Beitragvon Julian » Mi 18. Jan 2017, 16:02

Nicht, dass es irgend jemand interessieren würde - die Meinungspolizei hat ihr Urteil schon längst gesprochen - aber hier Höckes persönliche Erklärung zu der Rede:

„Ich bin erstaunt über die Berichterstattung zu meiner Rede vom 17. Januar in Dresden. Angeblich soll ich dort das Holocaust-Gedenken der Deutschen kritisiert haben.

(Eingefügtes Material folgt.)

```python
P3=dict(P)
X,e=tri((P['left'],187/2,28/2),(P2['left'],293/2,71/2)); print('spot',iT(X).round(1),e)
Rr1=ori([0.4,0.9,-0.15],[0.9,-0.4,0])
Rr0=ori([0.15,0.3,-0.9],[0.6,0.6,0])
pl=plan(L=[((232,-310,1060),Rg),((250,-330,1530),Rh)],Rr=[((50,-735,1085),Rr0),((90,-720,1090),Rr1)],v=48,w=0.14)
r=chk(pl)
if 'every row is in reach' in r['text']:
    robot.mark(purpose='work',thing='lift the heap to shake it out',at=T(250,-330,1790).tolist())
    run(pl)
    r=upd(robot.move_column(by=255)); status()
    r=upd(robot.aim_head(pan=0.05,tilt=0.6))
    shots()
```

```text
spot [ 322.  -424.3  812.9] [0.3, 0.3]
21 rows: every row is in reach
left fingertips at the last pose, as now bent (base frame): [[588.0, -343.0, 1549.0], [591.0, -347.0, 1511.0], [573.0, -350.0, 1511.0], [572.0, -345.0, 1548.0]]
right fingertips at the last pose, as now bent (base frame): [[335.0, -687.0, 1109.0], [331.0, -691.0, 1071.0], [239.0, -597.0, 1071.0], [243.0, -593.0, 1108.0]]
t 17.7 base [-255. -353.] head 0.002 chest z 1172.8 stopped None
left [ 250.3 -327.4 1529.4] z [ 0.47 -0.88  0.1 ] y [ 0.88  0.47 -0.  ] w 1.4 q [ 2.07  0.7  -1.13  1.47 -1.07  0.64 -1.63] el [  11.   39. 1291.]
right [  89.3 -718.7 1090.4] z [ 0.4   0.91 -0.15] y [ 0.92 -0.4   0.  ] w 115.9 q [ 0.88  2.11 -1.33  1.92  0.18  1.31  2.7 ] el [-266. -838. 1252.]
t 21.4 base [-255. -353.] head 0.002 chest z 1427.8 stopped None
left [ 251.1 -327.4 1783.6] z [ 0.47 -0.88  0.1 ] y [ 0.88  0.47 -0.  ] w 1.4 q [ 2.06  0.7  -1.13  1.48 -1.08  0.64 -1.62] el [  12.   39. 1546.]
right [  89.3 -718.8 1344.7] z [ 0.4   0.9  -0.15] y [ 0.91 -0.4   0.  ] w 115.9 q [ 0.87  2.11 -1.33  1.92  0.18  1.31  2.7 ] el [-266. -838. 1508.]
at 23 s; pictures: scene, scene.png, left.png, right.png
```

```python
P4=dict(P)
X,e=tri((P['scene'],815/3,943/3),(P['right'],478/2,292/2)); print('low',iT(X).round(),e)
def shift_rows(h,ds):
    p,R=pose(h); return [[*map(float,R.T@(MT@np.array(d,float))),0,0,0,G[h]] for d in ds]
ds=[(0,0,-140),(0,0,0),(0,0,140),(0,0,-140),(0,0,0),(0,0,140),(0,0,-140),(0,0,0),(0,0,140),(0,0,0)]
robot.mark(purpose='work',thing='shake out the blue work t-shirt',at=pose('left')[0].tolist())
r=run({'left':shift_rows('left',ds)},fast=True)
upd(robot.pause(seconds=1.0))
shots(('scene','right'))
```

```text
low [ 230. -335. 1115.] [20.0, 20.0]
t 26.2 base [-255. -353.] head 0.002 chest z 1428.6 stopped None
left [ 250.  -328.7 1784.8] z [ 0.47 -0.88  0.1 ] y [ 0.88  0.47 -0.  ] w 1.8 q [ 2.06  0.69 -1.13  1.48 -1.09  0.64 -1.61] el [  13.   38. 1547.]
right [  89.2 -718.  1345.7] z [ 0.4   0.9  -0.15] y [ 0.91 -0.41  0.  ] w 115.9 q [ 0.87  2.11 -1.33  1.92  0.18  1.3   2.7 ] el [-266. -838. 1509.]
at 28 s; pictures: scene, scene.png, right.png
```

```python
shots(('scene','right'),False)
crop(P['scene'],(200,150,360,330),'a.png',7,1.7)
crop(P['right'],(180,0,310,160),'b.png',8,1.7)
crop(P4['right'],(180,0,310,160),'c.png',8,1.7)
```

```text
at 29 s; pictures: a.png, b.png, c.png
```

Diese Auslegung ist eine bösartige und bewusst verleumdende Interpretation dessen, was ich tatsächlich gesagt habe. Wörtlich habe ich gesagt: ,Wir Deutschen sind das einzige Volk, das sich ein Denkmal der Schande in das Herz seiner Hauptstadt gepflanzt hat.‘

Das heißt, ich habe den Holocaust, also den von Deutschen verübten Völkermord an den Juden, als Schande für unser Volk bezeichnet. Und ich habe gesagt, dass wir Deutsche diesem auch heute noch unfassbaren Verbrechen, also dieser Schuld und der damit verbundenen Schande mitten in Berlin, ein Denkmal gesetzt haben.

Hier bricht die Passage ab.